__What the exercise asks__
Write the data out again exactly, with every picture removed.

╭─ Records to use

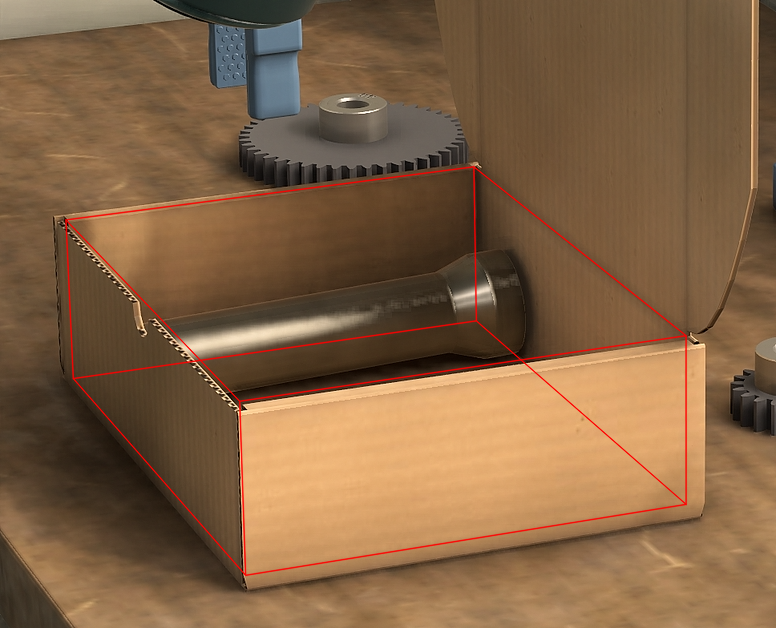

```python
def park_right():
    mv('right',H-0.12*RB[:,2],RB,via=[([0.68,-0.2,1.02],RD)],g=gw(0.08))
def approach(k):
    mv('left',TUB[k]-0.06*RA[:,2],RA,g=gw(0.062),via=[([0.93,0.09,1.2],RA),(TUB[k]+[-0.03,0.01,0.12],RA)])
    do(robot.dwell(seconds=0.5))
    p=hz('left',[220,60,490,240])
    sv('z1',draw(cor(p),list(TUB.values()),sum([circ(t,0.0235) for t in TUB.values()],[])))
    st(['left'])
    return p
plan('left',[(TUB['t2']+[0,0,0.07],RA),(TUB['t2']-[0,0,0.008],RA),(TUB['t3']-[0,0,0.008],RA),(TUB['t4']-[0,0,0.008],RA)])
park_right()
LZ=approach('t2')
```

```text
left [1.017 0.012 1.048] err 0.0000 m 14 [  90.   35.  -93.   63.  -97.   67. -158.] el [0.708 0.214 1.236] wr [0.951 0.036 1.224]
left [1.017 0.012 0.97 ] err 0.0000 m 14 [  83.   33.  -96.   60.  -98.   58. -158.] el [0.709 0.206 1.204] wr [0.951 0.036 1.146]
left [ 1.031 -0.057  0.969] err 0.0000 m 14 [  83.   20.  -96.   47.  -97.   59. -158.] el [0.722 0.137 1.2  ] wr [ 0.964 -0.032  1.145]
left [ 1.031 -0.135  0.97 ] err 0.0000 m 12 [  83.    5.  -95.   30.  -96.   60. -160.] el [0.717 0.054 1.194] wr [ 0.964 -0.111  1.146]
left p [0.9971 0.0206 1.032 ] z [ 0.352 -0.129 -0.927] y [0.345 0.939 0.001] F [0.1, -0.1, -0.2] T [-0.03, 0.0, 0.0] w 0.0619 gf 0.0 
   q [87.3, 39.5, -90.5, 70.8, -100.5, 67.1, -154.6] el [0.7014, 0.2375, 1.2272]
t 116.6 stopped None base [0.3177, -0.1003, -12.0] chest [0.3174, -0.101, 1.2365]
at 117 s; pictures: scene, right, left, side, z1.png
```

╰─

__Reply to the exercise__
```python
def park_right():
    mv('right',H-0.12*RB[:,2],RB,via=[([0.68,-0.2,1.02],RD)],g=gw(0.08))
def approach(k):
    mv('left',TUB[k]-0.06*RA[:,2],RA,g=gw(0.062),via=[([0.93,0.09,1.2],RA),(TUB[k]+[-0.03,0.01,0.12],RA)])
    do(robot.dwell(seconds=0.5))
    p=hz('left',[220,60,490,240])
    sv('z1',draw(cor(p),list(TUB.values()),sum([circ(t,0.0235) for t in TUB.values()],[])))
    st(['left'])
    return p
plan('left',[(TUB['t2']+[0,0,0.07],RA),(TUB['t2']-[0,0,0.008],RA),(TUB['t3']-[0,0,0.008],RA),(TUB['t4']-[0,0,0.008],RA)])
park_right()
LZ=approach('t2')
```

```text
left [1.017 0.012 1.048] err 0.0000 m 14 [  90.   35.  -93.   63.  -97.   67. -158.] el [0.708 0.214 1.236] wr [0.951 0.036 1.224]
left [1.017 0.012 0.97 ] err 0.0000 m 14 [  83.   33.  -96.   60.  -98.   58. -158.] el [0.709 0.206 1.204] wr [0.951 0.036 1.146]
left [ 1.031 -0.057  0.969] err 0.0000 m 14 [  83.   20.  -96.   47.  -97.   59. -158.] el [0.722 0.137 1.2  ] wr [ 0.964 -0.032  1.145]
left [ 1.031 -0.135  0.97 ] err 0.0000 m 12 [  83.    5.  -95.   30.  -96.   60. -160.] el [0.717 0.054 1.194] wr [ 0.964 -0.111  1.146]
left p [0.9971 0.0206 1.032 ] z [ 0.352 -0.129 -0.927] y [0.345 0.939 0.001] F [0.1, -0.1, -0.2] T [-0.03, 0.0, 0.0] w 0.0619 gf 0.0 
   q [87.3, 39.5, -90.5, 70.8, -100.5, 67.1, -154.6] el [0.7014, 0.2375, 1.2272]
t 116.6 stopped None base [0.3177, -0.1003, -12.0] chest [0.3174, -0.101, 1.2365]
at 117 s; pictures: scene, right, left, side, z1.png
```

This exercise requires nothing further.